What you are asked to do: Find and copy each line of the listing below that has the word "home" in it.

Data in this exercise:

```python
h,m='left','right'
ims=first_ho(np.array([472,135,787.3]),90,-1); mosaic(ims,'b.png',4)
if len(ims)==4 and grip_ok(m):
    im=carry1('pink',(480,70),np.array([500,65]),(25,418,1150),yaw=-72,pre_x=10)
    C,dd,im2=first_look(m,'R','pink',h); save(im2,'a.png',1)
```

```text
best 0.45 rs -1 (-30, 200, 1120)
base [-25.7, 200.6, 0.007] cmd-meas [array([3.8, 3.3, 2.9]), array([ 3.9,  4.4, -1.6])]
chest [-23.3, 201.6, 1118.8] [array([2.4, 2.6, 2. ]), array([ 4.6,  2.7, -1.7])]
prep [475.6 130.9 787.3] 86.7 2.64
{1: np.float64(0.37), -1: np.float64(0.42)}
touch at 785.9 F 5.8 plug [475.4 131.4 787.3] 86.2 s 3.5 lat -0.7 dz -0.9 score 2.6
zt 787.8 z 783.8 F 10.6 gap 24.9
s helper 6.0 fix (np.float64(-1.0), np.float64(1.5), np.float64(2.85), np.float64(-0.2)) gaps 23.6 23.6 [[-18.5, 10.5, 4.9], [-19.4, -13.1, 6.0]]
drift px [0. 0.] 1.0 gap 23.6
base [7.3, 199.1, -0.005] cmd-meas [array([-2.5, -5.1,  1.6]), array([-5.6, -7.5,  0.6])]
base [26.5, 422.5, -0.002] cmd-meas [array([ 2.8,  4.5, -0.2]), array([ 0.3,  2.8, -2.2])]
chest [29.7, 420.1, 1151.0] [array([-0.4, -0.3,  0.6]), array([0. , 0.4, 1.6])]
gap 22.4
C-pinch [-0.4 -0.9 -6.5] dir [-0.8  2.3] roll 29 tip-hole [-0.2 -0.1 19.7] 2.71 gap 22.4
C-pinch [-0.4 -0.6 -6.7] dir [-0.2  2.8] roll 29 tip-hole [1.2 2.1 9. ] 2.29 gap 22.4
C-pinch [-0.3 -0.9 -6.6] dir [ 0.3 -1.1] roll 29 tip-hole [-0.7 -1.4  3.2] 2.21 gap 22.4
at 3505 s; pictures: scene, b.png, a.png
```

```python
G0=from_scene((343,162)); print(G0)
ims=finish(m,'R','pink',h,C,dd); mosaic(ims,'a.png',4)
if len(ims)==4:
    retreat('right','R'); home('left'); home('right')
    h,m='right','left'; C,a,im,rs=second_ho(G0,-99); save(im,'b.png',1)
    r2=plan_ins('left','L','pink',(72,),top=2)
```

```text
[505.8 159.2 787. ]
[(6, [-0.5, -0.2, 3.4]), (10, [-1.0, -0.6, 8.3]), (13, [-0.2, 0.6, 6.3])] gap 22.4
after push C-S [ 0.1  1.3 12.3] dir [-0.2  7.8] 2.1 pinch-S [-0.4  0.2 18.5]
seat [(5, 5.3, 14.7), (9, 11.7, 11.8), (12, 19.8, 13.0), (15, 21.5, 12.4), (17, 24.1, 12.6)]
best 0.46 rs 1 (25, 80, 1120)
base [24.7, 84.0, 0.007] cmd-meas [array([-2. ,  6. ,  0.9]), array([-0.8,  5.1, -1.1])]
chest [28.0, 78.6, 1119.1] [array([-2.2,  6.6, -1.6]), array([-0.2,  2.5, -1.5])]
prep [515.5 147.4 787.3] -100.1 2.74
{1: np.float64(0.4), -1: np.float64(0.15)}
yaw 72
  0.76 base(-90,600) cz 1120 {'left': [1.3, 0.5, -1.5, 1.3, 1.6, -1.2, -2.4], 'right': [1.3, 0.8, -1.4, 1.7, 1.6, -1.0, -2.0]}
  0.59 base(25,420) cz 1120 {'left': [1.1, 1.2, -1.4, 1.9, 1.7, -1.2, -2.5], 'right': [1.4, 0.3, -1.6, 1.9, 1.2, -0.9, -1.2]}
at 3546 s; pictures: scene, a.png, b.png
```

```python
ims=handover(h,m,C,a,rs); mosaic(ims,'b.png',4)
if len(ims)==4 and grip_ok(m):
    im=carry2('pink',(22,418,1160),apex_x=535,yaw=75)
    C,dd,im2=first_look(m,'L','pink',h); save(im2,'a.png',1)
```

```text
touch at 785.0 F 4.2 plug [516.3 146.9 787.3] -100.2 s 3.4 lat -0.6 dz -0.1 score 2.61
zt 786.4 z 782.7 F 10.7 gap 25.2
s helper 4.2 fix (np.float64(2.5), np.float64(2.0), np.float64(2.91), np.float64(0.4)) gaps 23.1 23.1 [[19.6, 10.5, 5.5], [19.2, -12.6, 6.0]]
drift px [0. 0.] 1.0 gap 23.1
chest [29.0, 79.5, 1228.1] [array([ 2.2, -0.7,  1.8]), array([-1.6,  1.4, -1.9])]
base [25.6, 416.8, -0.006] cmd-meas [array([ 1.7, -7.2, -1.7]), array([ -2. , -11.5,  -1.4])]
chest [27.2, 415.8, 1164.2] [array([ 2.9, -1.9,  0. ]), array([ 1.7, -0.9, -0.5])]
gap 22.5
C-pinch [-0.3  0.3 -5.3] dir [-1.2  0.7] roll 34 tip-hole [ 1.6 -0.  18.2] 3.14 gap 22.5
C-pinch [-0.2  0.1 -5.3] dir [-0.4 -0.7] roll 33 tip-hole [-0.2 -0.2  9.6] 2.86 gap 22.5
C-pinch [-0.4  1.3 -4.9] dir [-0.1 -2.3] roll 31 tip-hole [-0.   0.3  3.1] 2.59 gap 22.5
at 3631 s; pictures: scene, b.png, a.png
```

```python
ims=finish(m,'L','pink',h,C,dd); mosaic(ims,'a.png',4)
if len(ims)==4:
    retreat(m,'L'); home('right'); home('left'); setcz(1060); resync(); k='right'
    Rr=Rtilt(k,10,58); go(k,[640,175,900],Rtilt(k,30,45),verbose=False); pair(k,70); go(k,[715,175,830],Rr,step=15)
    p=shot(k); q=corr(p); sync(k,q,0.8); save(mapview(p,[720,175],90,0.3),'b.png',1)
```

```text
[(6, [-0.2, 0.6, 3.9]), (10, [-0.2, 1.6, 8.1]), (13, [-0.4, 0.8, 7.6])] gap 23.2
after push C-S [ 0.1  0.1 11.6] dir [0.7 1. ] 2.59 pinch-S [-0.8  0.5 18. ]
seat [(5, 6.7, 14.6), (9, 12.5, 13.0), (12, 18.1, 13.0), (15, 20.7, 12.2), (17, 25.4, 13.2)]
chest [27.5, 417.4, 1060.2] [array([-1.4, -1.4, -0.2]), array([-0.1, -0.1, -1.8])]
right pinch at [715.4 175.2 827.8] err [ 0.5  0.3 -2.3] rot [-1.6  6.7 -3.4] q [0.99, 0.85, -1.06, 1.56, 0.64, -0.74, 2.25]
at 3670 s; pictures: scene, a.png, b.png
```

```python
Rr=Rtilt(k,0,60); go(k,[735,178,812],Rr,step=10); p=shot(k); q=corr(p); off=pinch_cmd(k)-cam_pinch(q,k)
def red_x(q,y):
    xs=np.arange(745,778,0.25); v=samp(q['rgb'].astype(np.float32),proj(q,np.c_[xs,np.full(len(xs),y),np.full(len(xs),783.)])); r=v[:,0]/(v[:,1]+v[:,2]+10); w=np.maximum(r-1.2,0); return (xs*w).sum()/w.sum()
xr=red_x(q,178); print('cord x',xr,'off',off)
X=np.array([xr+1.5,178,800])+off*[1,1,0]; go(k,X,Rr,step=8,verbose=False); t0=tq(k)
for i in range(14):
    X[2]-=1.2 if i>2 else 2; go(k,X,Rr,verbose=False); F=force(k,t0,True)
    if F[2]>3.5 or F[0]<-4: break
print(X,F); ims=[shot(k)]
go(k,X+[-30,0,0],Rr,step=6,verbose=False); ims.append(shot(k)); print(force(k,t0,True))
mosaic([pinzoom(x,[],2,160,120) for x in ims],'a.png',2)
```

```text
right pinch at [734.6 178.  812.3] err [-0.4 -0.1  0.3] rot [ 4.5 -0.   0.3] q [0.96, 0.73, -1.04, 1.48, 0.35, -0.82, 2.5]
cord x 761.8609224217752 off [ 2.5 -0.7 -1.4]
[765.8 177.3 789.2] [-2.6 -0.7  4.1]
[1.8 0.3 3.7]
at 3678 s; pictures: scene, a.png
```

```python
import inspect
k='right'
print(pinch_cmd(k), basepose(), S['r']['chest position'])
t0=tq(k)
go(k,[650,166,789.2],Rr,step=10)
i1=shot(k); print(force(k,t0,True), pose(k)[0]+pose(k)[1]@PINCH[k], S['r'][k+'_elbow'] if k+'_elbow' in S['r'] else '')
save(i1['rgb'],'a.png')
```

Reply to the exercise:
    retreat('right','R'); home('left'); home('right')
    retreat(m,'L'); home('right'); home('left'); setcz(1060); resync(); k='right'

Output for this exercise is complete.